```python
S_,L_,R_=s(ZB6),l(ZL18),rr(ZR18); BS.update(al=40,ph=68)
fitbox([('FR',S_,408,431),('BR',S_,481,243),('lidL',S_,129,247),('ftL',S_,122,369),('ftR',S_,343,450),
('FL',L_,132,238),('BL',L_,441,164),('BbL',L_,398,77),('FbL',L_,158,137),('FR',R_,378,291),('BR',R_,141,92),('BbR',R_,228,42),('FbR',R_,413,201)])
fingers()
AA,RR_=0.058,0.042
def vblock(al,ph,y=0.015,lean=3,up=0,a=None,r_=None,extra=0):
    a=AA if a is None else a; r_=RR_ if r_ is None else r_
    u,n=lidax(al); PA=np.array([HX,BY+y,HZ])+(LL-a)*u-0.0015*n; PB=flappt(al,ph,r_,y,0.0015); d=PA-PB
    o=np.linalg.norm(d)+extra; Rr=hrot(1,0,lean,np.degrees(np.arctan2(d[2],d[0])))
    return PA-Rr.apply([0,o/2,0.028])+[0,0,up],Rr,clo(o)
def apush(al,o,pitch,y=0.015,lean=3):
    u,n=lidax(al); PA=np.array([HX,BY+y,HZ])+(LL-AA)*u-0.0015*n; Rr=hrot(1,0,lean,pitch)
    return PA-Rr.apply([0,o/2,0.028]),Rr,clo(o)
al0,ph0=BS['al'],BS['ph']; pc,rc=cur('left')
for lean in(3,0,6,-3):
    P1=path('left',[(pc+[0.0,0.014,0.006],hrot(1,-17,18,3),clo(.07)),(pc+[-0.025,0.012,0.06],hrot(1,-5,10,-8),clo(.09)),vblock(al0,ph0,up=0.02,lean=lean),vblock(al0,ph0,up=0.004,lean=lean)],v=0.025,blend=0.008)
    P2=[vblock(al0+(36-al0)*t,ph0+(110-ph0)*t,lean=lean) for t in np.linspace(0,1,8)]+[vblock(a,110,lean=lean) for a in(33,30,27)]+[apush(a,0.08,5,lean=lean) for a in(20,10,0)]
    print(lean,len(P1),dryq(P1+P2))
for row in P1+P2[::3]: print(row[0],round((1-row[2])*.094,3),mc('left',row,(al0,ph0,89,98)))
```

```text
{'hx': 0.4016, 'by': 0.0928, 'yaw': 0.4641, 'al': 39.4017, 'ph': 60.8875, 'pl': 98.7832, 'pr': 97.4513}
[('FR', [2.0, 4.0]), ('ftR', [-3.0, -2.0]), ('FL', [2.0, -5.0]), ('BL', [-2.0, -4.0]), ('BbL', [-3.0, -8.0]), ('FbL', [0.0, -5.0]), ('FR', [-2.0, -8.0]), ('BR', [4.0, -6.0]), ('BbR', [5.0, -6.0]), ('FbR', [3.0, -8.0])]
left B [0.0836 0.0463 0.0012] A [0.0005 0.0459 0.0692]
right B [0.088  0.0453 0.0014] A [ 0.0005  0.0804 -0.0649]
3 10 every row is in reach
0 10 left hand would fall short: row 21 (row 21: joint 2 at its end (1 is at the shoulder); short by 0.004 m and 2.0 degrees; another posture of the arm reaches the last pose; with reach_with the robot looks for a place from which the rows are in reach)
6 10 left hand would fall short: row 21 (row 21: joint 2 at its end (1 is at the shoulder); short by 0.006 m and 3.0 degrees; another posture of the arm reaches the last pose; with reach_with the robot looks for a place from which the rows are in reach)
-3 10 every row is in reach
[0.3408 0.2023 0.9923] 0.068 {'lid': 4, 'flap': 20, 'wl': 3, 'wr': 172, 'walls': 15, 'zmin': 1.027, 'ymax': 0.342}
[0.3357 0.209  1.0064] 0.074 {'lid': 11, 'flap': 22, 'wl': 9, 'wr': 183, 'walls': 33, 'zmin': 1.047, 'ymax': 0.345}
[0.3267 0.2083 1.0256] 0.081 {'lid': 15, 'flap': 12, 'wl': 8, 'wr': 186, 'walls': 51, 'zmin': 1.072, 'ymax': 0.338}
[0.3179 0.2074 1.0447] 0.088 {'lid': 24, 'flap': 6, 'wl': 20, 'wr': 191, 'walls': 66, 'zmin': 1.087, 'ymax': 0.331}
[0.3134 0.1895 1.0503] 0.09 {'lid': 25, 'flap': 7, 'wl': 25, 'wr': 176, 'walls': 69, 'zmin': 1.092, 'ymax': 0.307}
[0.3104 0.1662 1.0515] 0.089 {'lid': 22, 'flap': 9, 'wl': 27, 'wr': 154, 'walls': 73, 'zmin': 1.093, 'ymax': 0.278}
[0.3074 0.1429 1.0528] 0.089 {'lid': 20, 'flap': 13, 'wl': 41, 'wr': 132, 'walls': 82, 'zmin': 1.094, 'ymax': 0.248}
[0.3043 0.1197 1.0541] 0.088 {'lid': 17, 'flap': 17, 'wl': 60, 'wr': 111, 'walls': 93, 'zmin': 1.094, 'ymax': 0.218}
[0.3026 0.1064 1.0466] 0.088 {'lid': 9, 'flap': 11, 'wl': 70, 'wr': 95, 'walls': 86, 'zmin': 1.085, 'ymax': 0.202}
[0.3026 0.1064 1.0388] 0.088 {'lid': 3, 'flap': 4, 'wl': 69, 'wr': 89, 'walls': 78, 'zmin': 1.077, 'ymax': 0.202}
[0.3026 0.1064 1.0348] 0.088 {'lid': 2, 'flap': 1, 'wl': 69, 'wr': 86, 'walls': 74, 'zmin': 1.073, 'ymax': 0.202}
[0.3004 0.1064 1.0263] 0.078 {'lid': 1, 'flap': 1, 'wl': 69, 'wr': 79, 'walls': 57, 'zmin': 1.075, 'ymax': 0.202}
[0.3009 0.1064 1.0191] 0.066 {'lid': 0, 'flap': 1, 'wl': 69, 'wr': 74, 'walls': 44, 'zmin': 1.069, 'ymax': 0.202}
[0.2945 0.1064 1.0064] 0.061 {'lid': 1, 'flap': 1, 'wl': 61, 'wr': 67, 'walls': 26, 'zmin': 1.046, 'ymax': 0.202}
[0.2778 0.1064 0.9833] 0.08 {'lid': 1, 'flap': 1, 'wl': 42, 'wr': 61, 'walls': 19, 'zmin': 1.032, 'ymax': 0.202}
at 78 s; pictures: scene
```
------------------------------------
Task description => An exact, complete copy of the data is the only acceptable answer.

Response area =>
```python
S_,L_,R_=s(ZB6),l(ZL18),rr(ZR18); BS.update(al=40,ph=68)
fitbox([('FR',S_,408,431),('BR',S_,481,243),('lidL',S_,129,247),('ftL',S_,122,369),('ftR',S_,343,450),
('FL',L_,132,238),('BL',L_,441,164),('BbL',L_,398,77),('FbL',L_,158,137),('FR',R_,378,291),('BR',R_,141,92),('BbR',R_,228,42),('FbR',R_,413,201)])
fingers()
AA,RR_=0.058,0.042
def vblock(al,ph,y=0.015,lean=3,up=0,a=None,r_=None,extra=0):
    a=AA if a is None else a; r_=RR_ if r_ is None else r_
    u,n=lidax(al); PA=np.array([HX,BY+y,HZ])+(LL-a)*u-0.0015*n; PB=flappt(al,ph,r_,y,0.0015); d=PA-PB
    o=np.linalg.norm(d)+extra; Rr=hrot(1,0,lean,np.degrees(np.arctan2(d[2],d[0])))
    return PA-Rr.apply([0,o/2,0.028])+[0,0,up],Rr,clo(o)
def apush(al,o,pitch,y=0.015,lean=3):
    u,n=lidax(al); PA=np.array([HX,BY+y,HZ])+(LL-AA)*u-0.0015*n; Rr=hrot(1,0,lean,pitch)
    return PA-Rr.apply([0,o/2,0.028]),Rr,clo(o)
al0,ph0=BS['al'],BS['ph']; pc,rc=cur('left')
for lean in(3,0,6,-3):
    P1=path('left',[(pc+[0.0,0.014,0.006],hrot(1,-17,18,3),clo(.07)),(pc+[-0.025,0.012,0.06],hrot(1,-5,10,-8),clo(.09)),vblock(al0,ph0,up=0.02,lean=lean),vblock(al0,ph0,up=0.004,lean=lean)],v=0.025,blend=0.008)
    P2=[vblock(al0+(36-al0)*t,ph0+(110-ph0)*t,lean=lean) for t in np.linspace(0,1,8)]+[vblock(a,110,lean=lean) for a in(33,30,27)]+[apush(a,0.08,5,lean=lean) for a in(20,10,0)]
    print(lean,len(P1),dryq(P1+P2))
for row in P1+P2[::3]: print(row[0],round((1-row[2])*.094,3),mc('left',row,(al0,ph0,89,98)))
```

```text
{'hx': 0.4016, 'by': 0.0928, 'yaw': 0.4641, 'al': 39.4017, 'ph': 60.8875, 'pl': 98.7832, 'pr': 97.4513}
[('FR', [2.0, 4.0]), ('ftR', [-3.0, -2.0]), ('FL', [2.0, -5.0]), ('BL', [-2.0, -4.0]), ('BbL', [-3.0, -8.0]), ('FbL', [0.0, -5.0]), ('FR', [-2.0, -8.0]), ('BR', [4.0, -6.0]), ('BbR', [5.0, -6.0]), ('FbR', [3.0, -8.0])]
left B [0.0836 0.0463 0.0012] A [0.0005 0.0459 0.0692]
right B [0.088  0.0453 0.0014] A [ 0.0005  0.0804 -0.0649]
3 10 every row is in reach
0 10 left hand would fall short: row 21 (row 21: joint 2 at its end (1 is at the shoulder); short by 0.004 m and 2.0 degrees; another posture of the arm reaches the last pose; with reach_with the robot looks for a place from which the rows are in reach)
6 10 left hand would fall short: row 21 (row 21: joint 2 at its end (1 is at the shoulder); short by 0.006 m and 3.0 degrees; another posture of the arm reaches the last pose; with reach_with the robot looks for a place from which the rows are in reach)
-3 10 every row is in reach
[0.3408 0.2023 0.9923] 0.068 {'lid': 4, 'flap': 20, 'wl': 3, 'wr': 172, 'walls': 15, 'zmin': 1.027, 'ymax': 0.342}
[0.3357 0.209  1.0064] 0.074 {'lid': 11, 'flap': 22, 'wl': 9, 'wr': 183, 'walls': 33, 'zmin': 1.047, 'ymax': 0.345}
[0.3267 0.2083 1.0256] 0.081 {'lid': 15, 'flap': 12, 'wl': 8, 'wr': 186, 'walls': 51, 'zmin': 1.072, 'ymax': 0.338}
[0.3179 0.2074 1.0447] 0.088 {'lid': 24, 'flap': 6, 'wl': 20, 'wr': 191, 'walls': 66, 'zmin': 1.087, 'ymax': 0.331}
[0.3134 0.1895 1.0503] 0.09 {'lid': 25, 'flap': 7, 'wl': 25, 'wr': 176, 'walls': 69, 'zmin': 1.092, 'ymax': 0.307}
[0.3104 0.1662 1.0515] 0.089 {'lid': 22, 'flap': 9, 'wl': 27, 'wr': 154, 'walls': 73, 'zmin': 1.093, 'ymax': 0.278}
[0.3074 0.1429 1.0528] 0.089 {'lid': 20, 'flap': 13, 'wl': 41, 'wr': 132, 'walls': 82, 'zmin': 1.094, 'ymax': 0.248}
[0.3043 0.1197 1.0541] 0.088 {'lid': 17, 'flap': 17, 'wl': 60, 'wr': 111, 'walls': 93, 'zmin': 1.094, 'ymax': 0.218}
[0.3026 0.1064 1.0466] 0.088 {'lid': 9, 'flap': 11, 'wl': 70, 'wr': 95, 'walls': 86, 'zmin': 1.085, 'ymax': 0.202}
[0.3026 0.1064 1.0388] 0.088 {'lid': 3, 'flap': 4, 'wl': 69, 'wr': 89, 'walls': 78, 'zmin': 1.077, 'ymax': 0.202}
[0.3026 0.1064 1.0348] 0.088 {'lid': 2, 'flap': 1, 'wl': 69, 'wr': 86, 'walls': 74, 'zmin': 1.073, 'ymax': 0.202}
[0.3004 0.1064 1.0263] 0.078 {'lid': 1, 'flap': 1, 'wl': 69, 'wr': 79, 'walls': 57, 'zmin': 1.075, 'ymax': 0.202}
[0.3009 0.1064 1.0191] 0.066 {'lid': 0, 'flap': 1, 'wl': 69, 'wr': 74, 'walls': 44, 'zmin': 1.069, 'ymax': 0.202}
[0.2945 0.1064 1.0064] 0.061 {'lid': 1, 'flap': 1, 'wl': 61, 'wr': 67, 'walls': 26, 'zmin': 1.046, 'ymax': 0.202}
[0.2778 0.1064 0.9833] 0.08 {'lid': 1, 'flap': 1, 'wl': 42, 'wr': 61, 'walls': 19, 'zmin': 1.032, 'ymax': 0.202}
at 78 s; pictures: scene
```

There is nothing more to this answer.